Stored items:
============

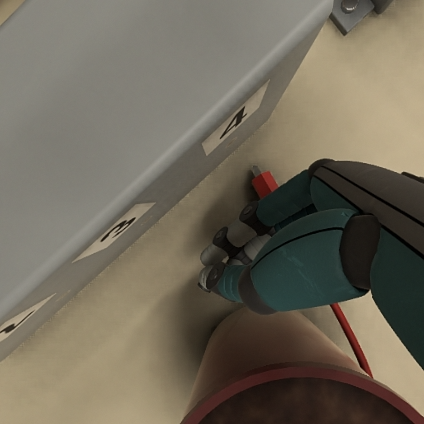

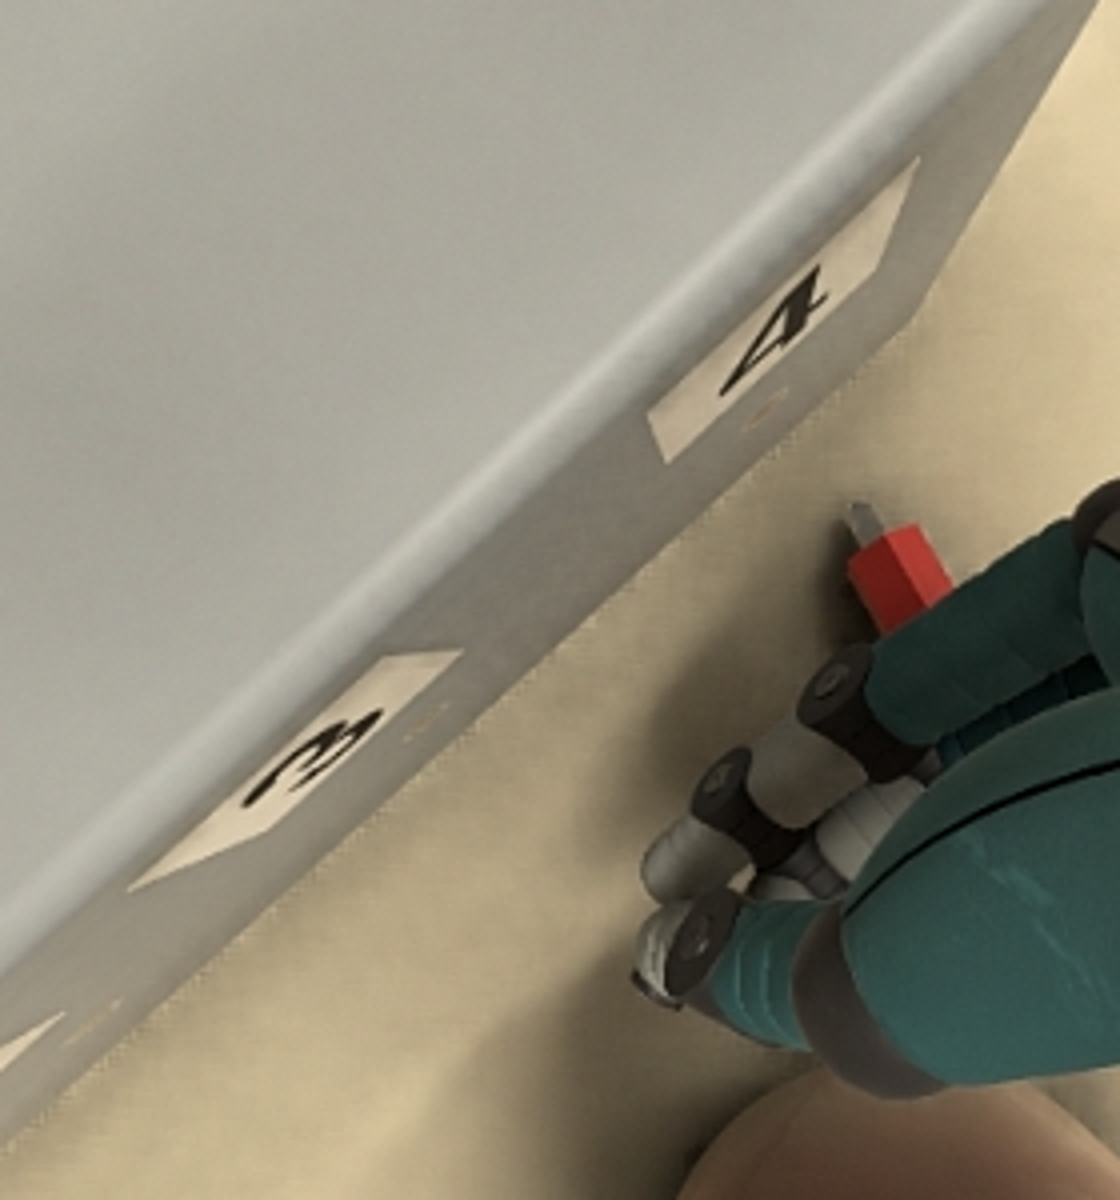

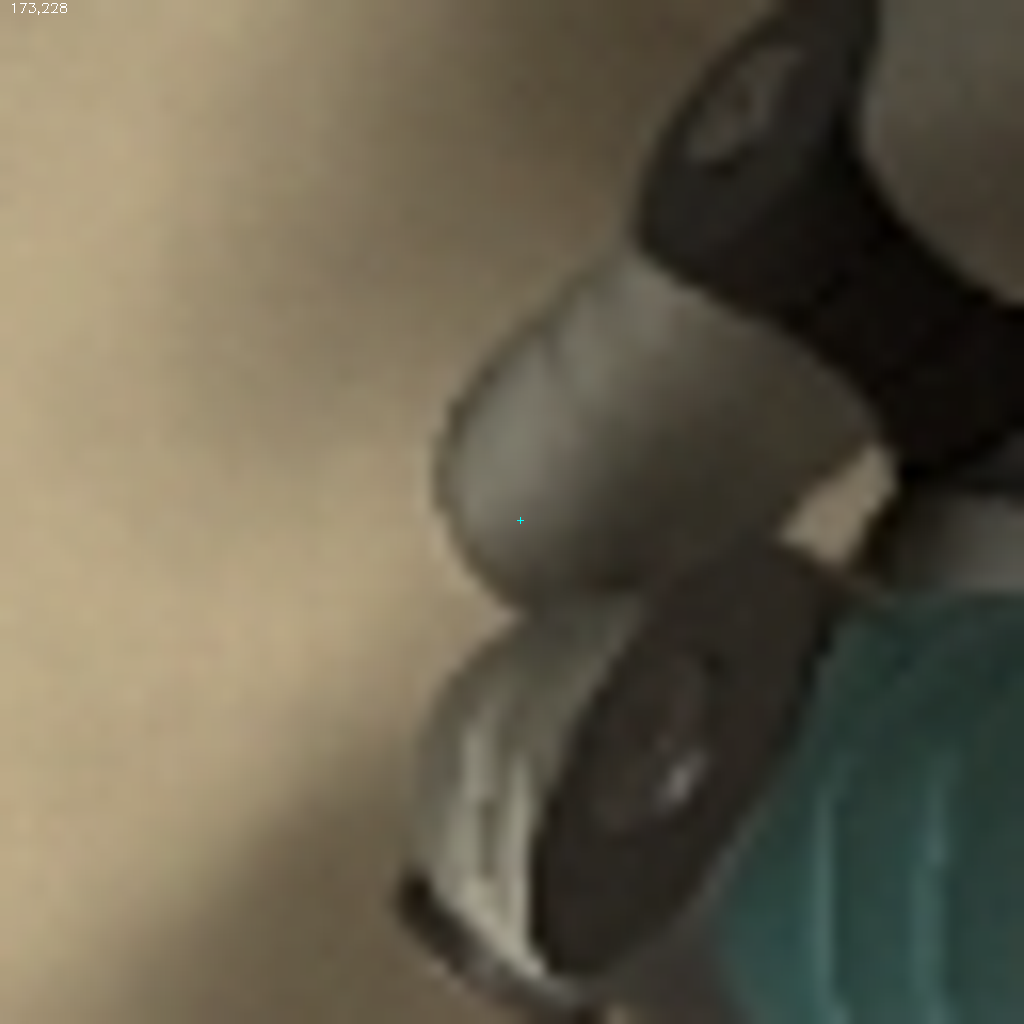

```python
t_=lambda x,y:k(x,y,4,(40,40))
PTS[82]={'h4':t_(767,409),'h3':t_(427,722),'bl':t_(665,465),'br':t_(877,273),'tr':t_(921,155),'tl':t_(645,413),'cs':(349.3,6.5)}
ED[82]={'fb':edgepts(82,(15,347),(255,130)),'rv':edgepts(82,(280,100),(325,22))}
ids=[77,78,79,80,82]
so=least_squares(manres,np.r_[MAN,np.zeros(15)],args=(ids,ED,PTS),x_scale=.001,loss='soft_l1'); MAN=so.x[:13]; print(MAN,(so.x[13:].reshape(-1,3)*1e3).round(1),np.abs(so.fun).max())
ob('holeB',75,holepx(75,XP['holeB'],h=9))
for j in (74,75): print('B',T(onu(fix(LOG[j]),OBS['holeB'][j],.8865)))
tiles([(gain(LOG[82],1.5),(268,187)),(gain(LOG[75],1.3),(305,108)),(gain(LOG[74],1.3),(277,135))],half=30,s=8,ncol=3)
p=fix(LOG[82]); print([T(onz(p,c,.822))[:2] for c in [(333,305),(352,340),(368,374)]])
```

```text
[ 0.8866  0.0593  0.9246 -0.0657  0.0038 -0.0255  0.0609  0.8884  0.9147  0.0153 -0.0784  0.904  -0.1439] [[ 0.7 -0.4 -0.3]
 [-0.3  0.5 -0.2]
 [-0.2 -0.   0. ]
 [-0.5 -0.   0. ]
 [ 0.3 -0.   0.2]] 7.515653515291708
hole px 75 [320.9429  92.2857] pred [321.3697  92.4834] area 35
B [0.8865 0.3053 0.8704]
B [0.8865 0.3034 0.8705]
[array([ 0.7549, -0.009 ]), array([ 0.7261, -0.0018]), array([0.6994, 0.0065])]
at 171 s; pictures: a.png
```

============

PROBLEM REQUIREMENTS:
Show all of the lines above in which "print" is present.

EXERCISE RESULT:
so=least_squares(manres,np.r_[MAN,np.zeros(15)],args=(ids,ED,PTS),x_scale=.001,loss='soft_l1'); MAN=so.x[:13]; print(MAN,(so.x[13:].reshape(-1,3)*1e3).round(1),np.abs(so.fun).max())
for j in (74,75): print('B',T(onu(fix(LOG[j]),OBS['holeB'][j],.8865)))
p=fix(LOG[82]); print([T(onz(p,c,.822))[:2] for c in [(333,305),(352,340),(368,374)]])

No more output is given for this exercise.